И опять начинаем слезно упрашивать, умолять штабного радиста, чтобы он поскорее откликнулся на наш зов.
— Солнце! Солнце! Я Луна-четыре. Я Луна-четыре. Отвечай, как слышишь? Как слышишь? Прием…
Раз, второй, третий повторяет Юрка одно и то же.
А в ответ только треск разрядов, противный и пронзительный писк да бешено мчащиеся на соседней волне тире, точки, точки, тире…
Запустить бы сейчас Журавлеву порцию морзянки со скоростью групп пятнадцать. Я представляю, как, уловив в эфире пулеметные очереди ключа, Паша торопливо хватает карандаш и, придерживая двумя пальцами наушники, быстро-быстро записывает цифры и буквы. Он может принимать до двадцати групп в минуту. Это когда тире и точки сливаются в стремительную музыку. Кажется, в ней не под силу никому разобраться. Но Журавлев — радист первого класса. Он все поймет. И все запишет без единой ошибки. Ему бы только услышать… Но не слышит нас «Солнце». Исчезло, пропало оно куда-то вместе со штабной рацией и лучшим в полку радистом…
ПРИКАЗЫ НЕ ОБСУЖДАЮТ
Мглистая изморось все плотнее окутывает высотку мутным холодным пологом. Пожары в Нерубайке и Сосновке погасли. Наверное, там уже обрушились хаты: зарево исчезло бесследно, растворилось в морозном воздухе. Самоходки занимают приготовленные им гнезда — выдолбленные в мерзлой земле неглубокие квадратные ямы. На каждую выемку наезжает машина. С бортов, сзади и спереди мы закрываем дыры брезентом. И под днищем получается неплохое, почти комфортабельное убежище: здесь нет леденящего ветра и можно спокойно спать, пока часовой не поднимет «в ружье».
Нам со Смысловым Кохов приказал не отходить от машины Грибана. И мы первыми забрались под стальное брюхо комбатовской самоходки, которая теперь стала похожа на клушку, а мы — на ее цыплят. На крышках от разбитых снарядных ящиков не очень удобно. Но если под бок постелить шинель, под голову сунуть вещевой мешок и, прижавшись друг к другу спинами, накрыться второй шинелью, то можно скоротать ночь. Только бы не свело от холода неприкрытые ноги.
— Ты часто так ночевал? — спрашиваю я Смыслова.
— Приходилось. — Он отвечает небрежно, словно речь идет о чем-то привычном.

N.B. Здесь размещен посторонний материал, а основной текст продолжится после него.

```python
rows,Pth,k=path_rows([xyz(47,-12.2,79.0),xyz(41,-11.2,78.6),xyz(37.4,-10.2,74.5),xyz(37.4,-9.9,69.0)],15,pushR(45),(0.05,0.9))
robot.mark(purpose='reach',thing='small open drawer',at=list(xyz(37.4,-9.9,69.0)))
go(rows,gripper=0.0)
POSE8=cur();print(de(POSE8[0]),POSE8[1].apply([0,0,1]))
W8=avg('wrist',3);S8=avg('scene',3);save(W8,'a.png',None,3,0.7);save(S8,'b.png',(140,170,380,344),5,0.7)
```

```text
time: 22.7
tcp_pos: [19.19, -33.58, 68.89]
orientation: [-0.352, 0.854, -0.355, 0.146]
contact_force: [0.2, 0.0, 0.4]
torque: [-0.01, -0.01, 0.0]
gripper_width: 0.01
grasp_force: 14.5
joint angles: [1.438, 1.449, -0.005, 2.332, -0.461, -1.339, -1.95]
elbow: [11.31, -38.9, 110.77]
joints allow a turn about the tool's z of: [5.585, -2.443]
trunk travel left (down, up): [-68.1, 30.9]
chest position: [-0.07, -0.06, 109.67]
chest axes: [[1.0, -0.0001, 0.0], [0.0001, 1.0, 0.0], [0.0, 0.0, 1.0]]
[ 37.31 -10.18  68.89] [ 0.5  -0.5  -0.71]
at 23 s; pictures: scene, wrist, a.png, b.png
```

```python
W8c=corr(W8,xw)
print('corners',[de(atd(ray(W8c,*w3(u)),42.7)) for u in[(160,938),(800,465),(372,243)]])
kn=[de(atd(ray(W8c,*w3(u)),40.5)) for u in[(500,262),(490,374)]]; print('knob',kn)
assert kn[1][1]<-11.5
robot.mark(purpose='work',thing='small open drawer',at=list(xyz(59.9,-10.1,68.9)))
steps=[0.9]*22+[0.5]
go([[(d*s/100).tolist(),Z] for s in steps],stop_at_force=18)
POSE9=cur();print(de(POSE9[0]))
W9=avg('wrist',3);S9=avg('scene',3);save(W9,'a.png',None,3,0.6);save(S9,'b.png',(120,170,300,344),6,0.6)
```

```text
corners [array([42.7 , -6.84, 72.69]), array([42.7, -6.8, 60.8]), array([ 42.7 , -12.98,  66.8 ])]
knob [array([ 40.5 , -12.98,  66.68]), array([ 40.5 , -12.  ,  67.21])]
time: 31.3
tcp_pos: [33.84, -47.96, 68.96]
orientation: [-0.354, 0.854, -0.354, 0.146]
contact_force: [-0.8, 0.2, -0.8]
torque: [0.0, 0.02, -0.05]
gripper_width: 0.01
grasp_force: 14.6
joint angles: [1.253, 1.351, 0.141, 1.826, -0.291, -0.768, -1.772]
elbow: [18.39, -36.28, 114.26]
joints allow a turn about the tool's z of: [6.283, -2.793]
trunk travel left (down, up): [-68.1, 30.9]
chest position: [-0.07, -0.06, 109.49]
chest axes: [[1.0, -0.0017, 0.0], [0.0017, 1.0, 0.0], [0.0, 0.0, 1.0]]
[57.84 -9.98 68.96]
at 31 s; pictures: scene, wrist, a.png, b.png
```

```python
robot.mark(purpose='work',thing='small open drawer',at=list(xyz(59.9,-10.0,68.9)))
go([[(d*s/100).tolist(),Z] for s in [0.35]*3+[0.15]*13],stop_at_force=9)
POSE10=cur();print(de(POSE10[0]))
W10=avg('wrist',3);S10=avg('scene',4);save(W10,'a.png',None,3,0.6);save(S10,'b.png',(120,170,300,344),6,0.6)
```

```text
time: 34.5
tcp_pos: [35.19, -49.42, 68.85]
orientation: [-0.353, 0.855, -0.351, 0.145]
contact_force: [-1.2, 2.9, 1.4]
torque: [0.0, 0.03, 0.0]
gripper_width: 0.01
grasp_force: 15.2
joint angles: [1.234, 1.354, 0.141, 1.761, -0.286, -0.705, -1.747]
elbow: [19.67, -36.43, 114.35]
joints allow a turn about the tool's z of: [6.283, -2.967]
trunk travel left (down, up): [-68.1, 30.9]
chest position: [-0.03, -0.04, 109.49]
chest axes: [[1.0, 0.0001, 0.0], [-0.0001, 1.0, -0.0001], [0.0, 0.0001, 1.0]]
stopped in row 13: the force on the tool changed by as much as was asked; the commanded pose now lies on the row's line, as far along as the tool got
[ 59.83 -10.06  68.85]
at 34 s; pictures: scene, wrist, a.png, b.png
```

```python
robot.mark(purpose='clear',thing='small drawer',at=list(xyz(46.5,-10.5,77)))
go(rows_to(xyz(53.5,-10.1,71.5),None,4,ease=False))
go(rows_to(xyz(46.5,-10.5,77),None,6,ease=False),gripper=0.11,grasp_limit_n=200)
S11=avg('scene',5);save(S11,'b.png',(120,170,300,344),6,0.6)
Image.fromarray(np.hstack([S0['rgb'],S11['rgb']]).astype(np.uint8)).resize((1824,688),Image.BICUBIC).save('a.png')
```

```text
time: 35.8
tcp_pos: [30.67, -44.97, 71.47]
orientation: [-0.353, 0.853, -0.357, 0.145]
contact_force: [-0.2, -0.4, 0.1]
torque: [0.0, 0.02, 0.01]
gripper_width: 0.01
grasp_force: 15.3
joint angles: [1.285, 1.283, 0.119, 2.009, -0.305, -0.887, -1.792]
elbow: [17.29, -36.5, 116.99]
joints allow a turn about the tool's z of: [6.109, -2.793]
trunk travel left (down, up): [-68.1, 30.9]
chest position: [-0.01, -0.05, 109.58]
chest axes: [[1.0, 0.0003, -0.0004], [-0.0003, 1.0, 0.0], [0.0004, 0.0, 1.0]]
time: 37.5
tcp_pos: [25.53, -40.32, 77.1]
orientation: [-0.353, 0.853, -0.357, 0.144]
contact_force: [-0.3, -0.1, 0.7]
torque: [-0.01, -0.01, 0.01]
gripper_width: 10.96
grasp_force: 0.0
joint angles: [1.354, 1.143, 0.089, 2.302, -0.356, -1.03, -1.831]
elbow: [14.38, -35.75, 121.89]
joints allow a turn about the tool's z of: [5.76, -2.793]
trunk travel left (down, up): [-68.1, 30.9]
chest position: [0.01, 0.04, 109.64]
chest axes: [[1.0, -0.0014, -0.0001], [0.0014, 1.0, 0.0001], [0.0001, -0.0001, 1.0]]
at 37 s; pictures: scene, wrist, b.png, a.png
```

Правда, он раньше меня на фронте, но все-таки верить ему с первого слова по крайней мере наивно. Никогда не поймешь, что у него на уме:- в полку всем известно, что Юрка большой фантазер и любит поймать на слове, подковырнуть, съехидничать.
— В окопах ты тоже спал?
Я один раз даже на шкафу ночевал. Зимой. В хате битком было, а я смотрю — шкаф. Взобрался. Сел. Зад уместился, а солдату больше не надо. Главное — не сверзился ночью, не загремел. И на рояле спал. Мы в клубе тогда размещались. А в окопах мне не совсем нравится. То сыро, то холодно, да еще гляди, чтобы шинель не примерзла. Солдат утром вскочит в атаку, смотришь, а у шинели его только одна пола. Вторая, примерзшая, в окопе осталась. Подожди, и ты еще полы поотрываешь.
Смыслов говорит это серьезным тоном. И я почти верю в его предсказание.
— И ты ни разу не простудился?
— На передовой не берет простуда… Военврач говорил, что это из-за нервной системы Павлова простуда не прилипает. Понимаешь, нервы пересиливают любую болезнь… Ну, хватит. Я спать хочу, — обрывает он разговор.